По купе разливалась вонь канализации. Билл все еще спал, а Гимпо пытался выпутаться из простыни, разукрашенной в угрюмо экспрессионистской манере Джексона Поллока – размашистыми мазками физиологических выделений и черной крови. При этом он громко стонал. Обе губы у него разбиты, под глазом – фингал. Потом я услышал какое-то шевеление и истошный вопль. Это Билл спрыгнул со своей зловонной подстилки. Его бледный лик исказился от ужаса, и он бешено замахал рукой, стряхивая прилипшую к ней мелко нарубленную человеческую печенку. Он быстро прикрыл одеялом что-то у себя на полке и пулей вылетел из купе. Я издал утренний громоподобный пердунчик и бросился следом за ним.
Я уже пожалел, что разорвал те страницы. Все– таки там попадались и дельные мысли; например, про мое убеждение, что хотя наши тела и стареют, изнашиваются и распадаются на кусочки, в сердце каждого человека есть некий юный цветок, который растет и цветет до последнего мига – до самой смерти. Ладно, сделаем перерыв. Закрываю блокнот и смотрю в окно: сосны в шубах из снега и млечное небо. Грусть потихонечку отступает. Мир – вот он, на месте, и я себя чувствую очень даже неплохо. Попробую все-таки восстановить тот кусок.

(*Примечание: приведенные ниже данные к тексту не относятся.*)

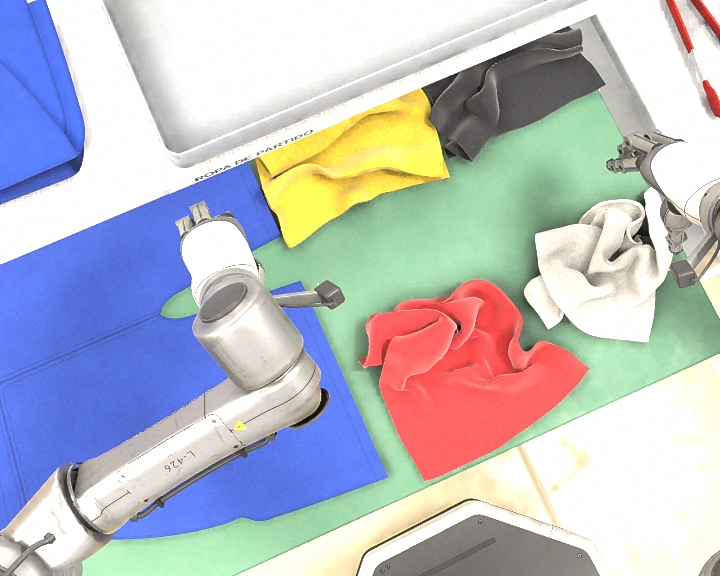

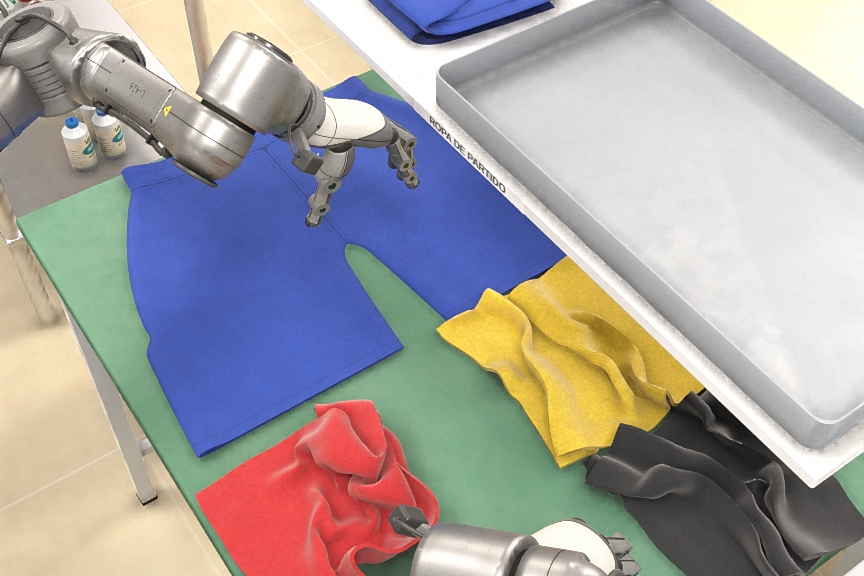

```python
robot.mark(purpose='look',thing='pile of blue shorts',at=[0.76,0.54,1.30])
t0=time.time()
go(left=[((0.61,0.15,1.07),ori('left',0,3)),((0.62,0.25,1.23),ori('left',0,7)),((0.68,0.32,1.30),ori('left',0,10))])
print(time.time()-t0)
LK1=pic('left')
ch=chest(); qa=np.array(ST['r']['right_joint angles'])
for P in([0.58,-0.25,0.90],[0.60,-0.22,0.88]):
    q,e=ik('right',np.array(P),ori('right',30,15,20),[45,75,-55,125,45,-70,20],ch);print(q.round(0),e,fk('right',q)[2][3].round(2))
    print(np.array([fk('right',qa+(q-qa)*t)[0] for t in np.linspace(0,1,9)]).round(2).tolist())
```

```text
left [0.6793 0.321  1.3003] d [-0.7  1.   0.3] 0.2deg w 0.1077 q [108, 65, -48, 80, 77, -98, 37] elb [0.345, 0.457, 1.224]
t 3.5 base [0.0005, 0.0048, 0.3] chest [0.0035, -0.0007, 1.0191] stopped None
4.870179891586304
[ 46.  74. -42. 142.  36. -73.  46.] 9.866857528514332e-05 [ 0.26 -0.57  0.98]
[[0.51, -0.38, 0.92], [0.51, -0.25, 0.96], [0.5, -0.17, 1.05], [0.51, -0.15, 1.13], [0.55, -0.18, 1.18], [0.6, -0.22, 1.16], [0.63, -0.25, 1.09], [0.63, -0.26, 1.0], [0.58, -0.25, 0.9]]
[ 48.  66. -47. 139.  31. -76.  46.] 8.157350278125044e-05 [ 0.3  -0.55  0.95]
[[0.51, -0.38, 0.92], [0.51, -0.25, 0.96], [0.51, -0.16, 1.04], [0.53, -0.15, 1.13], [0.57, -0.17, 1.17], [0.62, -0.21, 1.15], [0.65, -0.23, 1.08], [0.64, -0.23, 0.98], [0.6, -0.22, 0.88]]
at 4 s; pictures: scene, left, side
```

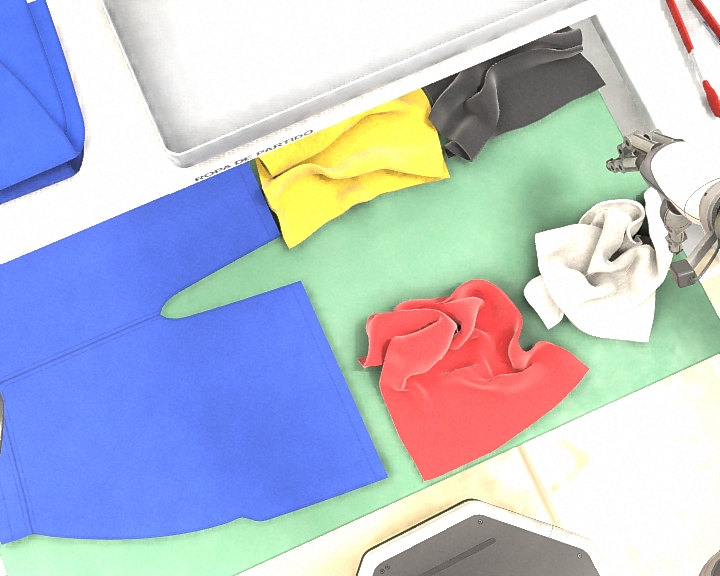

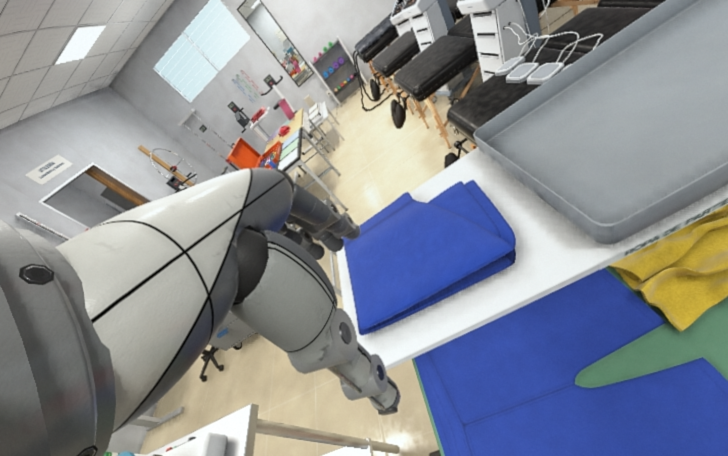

На последней странице из тех, что я вырвал и разорвал, я сравнивал жизнь с подъемом на гору. Я писал, что как раз в прошлом году я добрался до очередного, казалось бы, непреступного перевала, откуда уже видно вершину. Да, подъем сделался круче, теперь на тропе попадаются шаткие камни и ледяные участки, но я вижу вершину – то есть я очень надеюсь, что это вершина, – и знаю, что должен подняться туда. Пройти по этой тропе до конца. Я вдруг понимаю, что наша поездка на Северный полюс с иконой Элвиса, она ничего не изменит; что мы с Z и Гимпо просто пытаемся убежать от повседневной убогой рутины, просто хотим посмеяться – за счет тех, кого любим. Я уверен, что даже те, настоящие, исторические волхвы тоже пытались сбежать от чего-то, что доставало их в жизни, и у них тоже были свои разногласия и свои сложности на пути в Вифлеем. Да, они тоже нюхали вонь своего пердежа. Но все равно я надеюсь, что мы потихонечку приближаемся к этой манящей вершине. Да, может быть, я никогда до нее не дойду, но я хотя бы пытаюсь дойти.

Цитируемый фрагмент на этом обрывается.